На следующий день мы добрались до Весенней Реки и, продвигаясь вдоль нее, нашли место сбора племени; туда все ещё приходили уцелевшие, вроде нас. Как я и ожидал, пару раз мне пришлось столкнуться с молодыми Собаками, но моя женщина отогнала их от меня, как и обещала, — у неё был острый язык и непреклонная целеустремленность.
Старая Шкура обзавелся новым типи с тех пор, как я видел его в последний раз, но я узнал его щит, висящий перед входом.
— Подожди здесь, женщина, — сказал я; она сделала, что ей было сказано, а я вошёл внутрь.
— Дедушка, — сказал я.
— Сынок, — приветствовал он меня, как будто мы расстались две минуты назад. — Ты голоден?
Такого уравновешенного темперамента я не встречал ни у одного человека!
Когда я рассмотрел его, мне показалось, что он ничуть не изменился, вот только глаза у него оставались закрыты. Я подумал, что он погружен в свои видения, и, будьте уверены, он тут же принялся живописать словами всю картину происшествий в сухом русле.
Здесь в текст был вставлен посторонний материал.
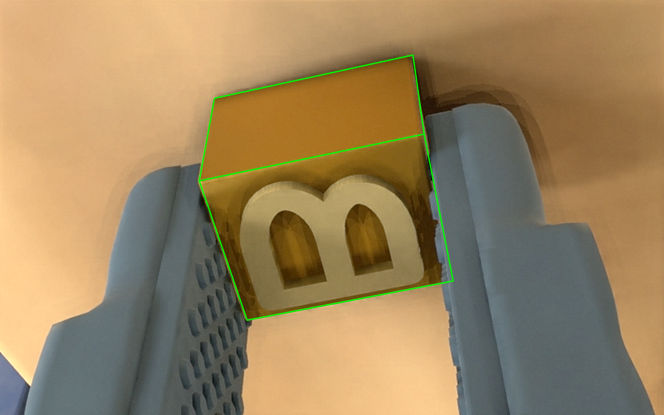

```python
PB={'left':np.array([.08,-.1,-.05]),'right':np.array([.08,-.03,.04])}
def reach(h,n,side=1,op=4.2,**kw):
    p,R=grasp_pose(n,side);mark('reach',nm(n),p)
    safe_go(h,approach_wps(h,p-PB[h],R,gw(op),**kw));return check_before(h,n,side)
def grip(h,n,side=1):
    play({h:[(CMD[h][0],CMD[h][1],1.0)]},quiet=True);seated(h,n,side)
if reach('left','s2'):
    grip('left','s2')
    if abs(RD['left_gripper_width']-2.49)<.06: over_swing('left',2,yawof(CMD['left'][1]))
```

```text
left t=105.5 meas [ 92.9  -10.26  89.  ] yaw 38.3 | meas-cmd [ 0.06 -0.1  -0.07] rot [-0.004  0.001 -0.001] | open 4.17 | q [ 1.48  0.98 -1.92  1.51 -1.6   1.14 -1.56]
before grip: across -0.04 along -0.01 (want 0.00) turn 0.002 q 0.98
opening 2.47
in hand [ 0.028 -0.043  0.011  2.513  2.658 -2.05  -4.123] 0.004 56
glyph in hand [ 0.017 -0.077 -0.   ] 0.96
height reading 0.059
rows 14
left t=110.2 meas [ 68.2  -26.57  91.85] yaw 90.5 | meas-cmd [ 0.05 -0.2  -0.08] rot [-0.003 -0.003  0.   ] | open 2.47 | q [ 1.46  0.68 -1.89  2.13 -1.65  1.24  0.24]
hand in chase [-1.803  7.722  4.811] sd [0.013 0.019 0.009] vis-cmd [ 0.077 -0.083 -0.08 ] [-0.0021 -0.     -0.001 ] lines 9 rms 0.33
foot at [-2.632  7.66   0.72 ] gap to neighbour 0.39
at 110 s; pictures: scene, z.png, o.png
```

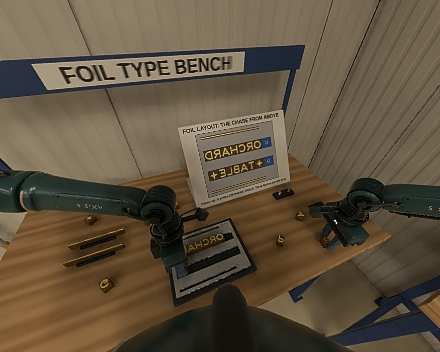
— Я видел, что ты возвращаешься к нам, — говорил он. — Ты ничем не мог помочь Тени-Что-Он-Заметил. Он знал, что умрет в этот день, так он мне и сказал. Наша магия оказалась слабой против этих стреляющих много раз винтовок. Наверно, мы не должны были снова идти к железной тропе, но молодые воины хотели разрушить ещё один огненный фургон, если удастся поймать его. Мне рассказывали, что очень интересно видеть, как эта большая штука едет, фыркая и выбрасывая струи искр, как будто хочет сожрать весь мир, а потом натыкается на тропу, которую мы загнули к небу, и переворачивается на спину, всё ещё испуская пар и рёв, и умирает с большим шипением.
Я сел рядом с ним, и мы закурили, само собой. Заметив, что в течение всей процедуры он так и не открыл глаз, я наконец решил, что он ослеп, и спросил — возможно, проявив тем самым дурные манеры.
— Это правда, что я слепой, — признал он, — хотя винтовочная пуля не попала мне в глаза, она прошла через шею сзади и перерезала тропу, по которой увиденное попадает в сердце. Смотри, — сказал он, приподняв веки, — мои глаза все ещё видят, но оставляют все увиденное внутри себя, и оно теряется без пользы, потому что не доходит до сердца.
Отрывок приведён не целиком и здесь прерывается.